Partnerships in Smyth County help protect water quality on the North Fork of the Holston

Partnerships in Smyth County help protect water quality on the North Fork of the Holston
A grant from the state Best Management Practices Cost-Share Program enabled the Clarks to fence livestock out of the river.

The North Fork of the Holston River is a natural resources powerhouse. A premier bass fishery and a public water supply for residents of Virginia and Tennessee, it also is a popular destination for paddlers and provides habitat for several rare — and colorfully named — native aquatic species: the shiny pigtoe, the Tennessee pigtoe, the turquoise shiner, the tangerine darter, and the eastern hellbender.

The river has also had its challenges over the years. In 1924, a muck dam storing the toxic by-products of a chemical factory collapsed, poisoning the river and killing 19 people. Fish caught below Saltville still cannot be consumed because of mercury contamination.
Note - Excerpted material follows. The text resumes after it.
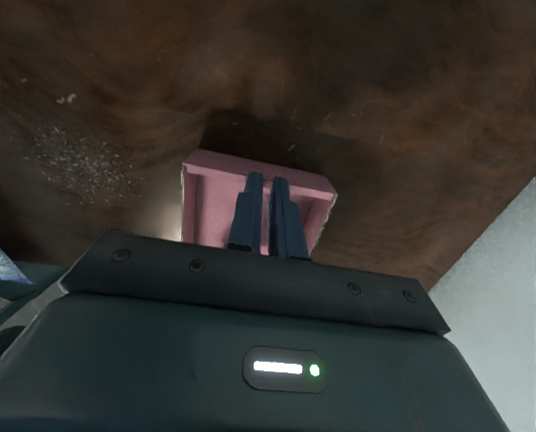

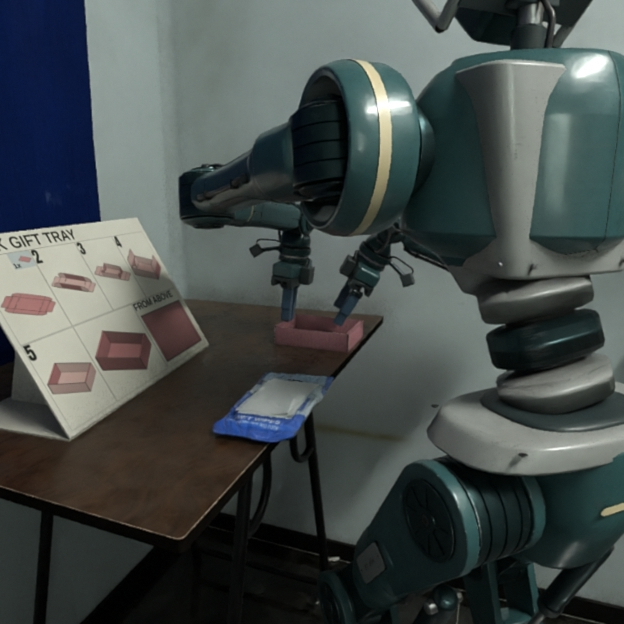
Also, dangerous levels of E. coli bacteria have been detected in parts of the river due to agricultural and urban runoff, making water treatment facilities work overtime and putting recreational users on alert.
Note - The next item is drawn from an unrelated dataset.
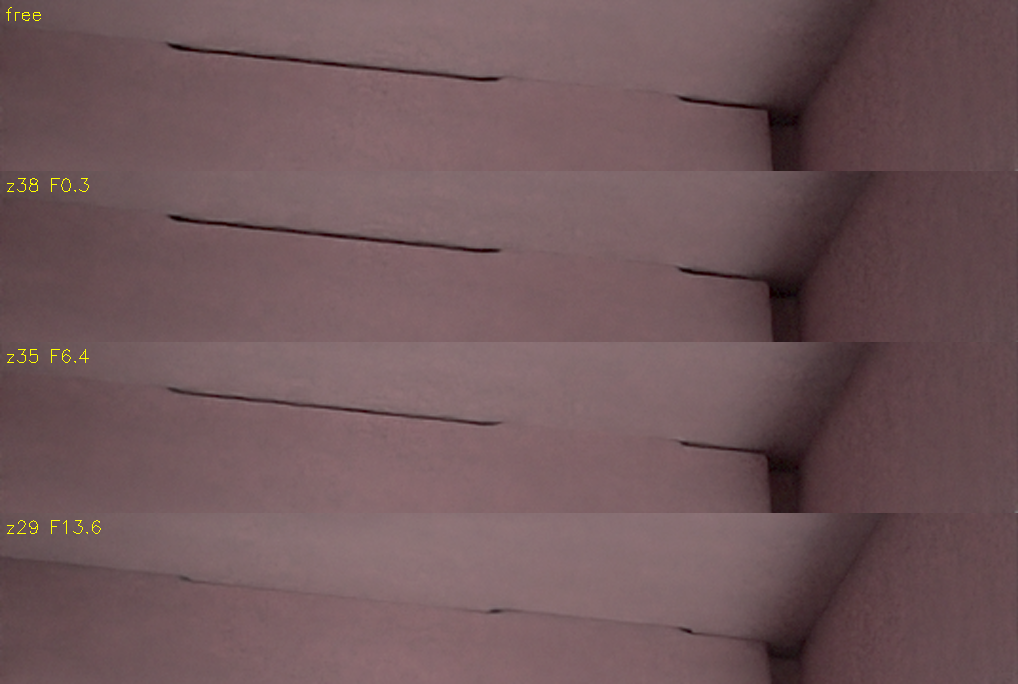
That is why two recent easements in Smyth County are good news for everyone who benefits from this unique ecosystem. The easements limit development on more than 630 acres in the Holston River watershed and provide riparian buffers on over five miles of the North Fork.

The new protections are the result of a partnership between the Virginia Outdoors Foundation (VOF) and the Natural Resources Conservation Service (NRCS). Neal Kilgore, VOF’s easement manager in Southwest Virginia, and Hunter Musser, a district conservationist in Smyth County for NRCS, teamed up to advocate for the river to area landowners.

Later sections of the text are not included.